Sergey Bubka, un atleta sovietico specializzato nel salto con l’asta, per mantenere a lungo il primato mondiale, dopo aver provato in allenamento il massimo raggiungibile, durante le gare alzava l’asticella di un centimetro per volta. Così da potere ripetere il “record” dilazionandolo nel tempo. Per Bologna, dunque, la sfida è difficile perché dovrà fare sempre meglio. Da quel podio prima o poi scenderà di qualche posizione. E non sarà un dramma, è inevitabile, se insieme agli allori non avrà perduto l’anima.
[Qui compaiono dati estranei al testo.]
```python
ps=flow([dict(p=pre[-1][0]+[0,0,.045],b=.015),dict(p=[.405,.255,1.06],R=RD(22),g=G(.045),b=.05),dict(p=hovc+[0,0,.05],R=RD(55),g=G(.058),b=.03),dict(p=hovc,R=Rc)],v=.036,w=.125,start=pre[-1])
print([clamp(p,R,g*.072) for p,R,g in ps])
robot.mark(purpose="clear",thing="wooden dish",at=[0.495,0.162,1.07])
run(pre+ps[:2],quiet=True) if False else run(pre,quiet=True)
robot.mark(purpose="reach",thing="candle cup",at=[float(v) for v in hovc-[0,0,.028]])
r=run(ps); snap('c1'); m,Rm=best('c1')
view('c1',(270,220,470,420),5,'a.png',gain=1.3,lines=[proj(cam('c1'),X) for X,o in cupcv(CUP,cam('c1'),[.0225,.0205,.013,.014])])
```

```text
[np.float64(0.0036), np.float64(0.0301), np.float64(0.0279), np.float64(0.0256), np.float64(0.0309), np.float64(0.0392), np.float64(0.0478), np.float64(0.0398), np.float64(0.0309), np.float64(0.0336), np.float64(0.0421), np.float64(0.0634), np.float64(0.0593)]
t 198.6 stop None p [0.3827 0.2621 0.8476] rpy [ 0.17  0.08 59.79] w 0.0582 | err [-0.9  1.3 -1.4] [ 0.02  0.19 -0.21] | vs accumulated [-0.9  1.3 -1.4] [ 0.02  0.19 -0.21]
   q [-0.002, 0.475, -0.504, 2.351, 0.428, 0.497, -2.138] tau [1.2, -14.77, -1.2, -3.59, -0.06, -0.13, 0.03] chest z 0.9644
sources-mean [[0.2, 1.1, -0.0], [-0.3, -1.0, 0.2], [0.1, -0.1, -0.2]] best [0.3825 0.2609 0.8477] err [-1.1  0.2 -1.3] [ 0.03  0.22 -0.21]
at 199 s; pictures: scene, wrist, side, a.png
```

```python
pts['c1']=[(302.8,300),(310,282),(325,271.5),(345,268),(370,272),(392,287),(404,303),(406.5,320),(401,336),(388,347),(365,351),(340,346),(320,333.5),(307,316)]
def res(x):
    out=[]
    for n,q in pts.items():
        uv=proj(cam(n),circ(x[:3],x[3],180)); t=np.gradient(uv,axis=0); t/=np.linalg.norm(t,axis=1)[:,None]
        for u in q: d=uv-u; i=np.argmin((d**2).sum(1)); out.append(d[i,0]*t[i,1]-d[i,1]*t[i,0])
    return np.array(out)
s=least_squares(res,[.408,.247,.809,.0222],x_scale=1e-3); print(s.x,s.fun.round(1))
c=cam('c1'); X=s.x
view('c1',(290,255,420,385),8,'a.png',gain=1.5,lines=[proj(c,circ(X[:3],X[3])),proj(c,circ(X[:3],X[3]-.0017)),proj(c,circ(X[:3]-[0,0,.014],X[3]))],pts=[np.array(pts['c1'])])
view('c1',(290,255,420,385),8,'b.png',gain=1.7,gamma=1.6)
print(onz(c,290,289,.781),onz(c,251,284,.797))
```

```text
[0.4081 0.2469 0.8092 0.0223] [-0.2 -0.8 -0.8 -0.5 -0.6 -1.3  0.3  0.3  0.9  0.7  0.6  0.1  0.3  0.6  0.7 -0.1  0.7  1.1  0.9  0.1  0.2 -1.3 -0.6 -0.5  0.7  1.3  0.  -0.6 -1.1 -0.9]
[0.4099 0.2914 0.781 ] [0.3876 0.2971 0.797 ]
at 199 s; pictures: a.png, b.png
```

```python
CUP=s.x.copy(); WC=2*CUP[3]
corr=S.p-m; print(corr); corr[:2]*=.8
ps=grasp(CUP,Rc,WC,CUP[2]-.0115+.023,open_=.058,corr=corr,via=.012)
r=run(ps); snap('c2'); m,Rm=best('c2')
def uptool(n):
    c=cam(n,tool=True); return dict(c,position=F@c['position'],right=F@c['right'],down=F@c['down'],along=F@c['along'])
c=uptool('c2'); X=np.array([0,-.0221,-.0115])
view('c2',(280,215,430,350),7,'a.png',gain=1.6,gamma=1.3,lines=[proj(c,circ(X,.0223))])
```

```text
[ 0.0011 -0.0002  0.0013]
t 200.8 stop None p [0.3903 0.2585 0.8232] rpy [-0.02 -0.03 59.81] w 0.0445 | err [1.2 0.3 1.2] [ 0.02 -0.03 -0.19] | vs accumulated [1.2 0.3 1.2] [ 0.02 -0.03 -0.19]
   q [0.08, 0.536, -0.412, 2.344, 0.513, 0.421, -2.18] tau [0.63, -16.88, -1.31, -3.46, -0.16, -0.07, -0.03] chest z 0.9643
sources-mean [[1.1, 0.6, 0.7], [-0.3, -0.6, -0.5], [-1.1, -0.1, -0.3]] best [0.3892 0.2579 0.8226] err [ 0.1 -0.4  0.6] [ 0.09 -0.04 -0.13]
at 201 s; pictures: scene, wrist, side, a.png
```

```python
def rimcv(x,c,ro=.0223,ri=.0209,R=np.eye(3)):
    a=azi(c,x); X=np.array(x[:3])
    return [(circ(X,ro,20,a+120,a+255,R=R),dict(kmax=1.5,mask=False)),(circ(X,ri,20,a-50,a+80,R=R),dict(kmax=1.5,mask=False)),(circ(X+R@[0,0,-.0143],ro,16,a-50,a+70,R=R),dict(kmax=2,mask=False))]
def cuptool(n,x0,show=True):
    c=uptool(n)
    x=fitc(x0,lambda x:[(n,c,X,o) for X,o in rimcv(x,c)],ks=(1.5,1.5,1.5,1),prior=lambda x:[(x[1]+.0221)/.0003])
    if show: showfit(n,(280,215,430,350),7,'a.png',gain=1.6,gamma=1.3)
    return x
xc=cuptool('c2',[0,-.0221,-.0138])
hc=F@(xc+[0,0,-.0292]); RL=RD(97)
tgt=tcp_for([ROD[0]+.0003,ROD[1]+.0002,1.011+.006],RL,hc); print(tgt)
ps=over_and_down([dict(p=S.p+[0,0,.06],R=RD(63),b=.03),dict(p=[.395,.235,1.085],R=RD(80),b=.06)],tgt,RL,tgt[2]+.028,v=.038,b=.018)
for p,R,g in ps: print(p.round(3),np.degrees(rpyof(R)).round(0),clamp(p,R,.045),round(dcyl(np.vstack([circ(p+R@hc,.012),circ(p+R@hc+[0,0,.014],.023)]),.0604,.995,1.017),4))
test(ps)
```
Bologna (il dato fa riferimento all’intera provincia) merita il primo posto. E questo risultato è una sfida per il Partito democratico, chiamato a confermare la prestazione, e lo è anche per l’opposizione, la quale deve alzare il tiro e, di molto, la qualità della proposta per competere. Sarebbe anche ora che parlassero i “salotti” che, come ricordava E. Berselli, “formavano le opinioni, discutevano i problemi”. Bologna, capitale della questione morale (sempre Berselli), non è “sazia e disperata”, ma… deve stare molto attenta a non smarrire la bussola di città progressista, solidale, civica, colta, politicamente impegnata, attenta al podio, ma anche a quanti sulla tribuna non salgono ché invisibili, deboli, tristi, soli, poveri. Buon Anno, Bologna.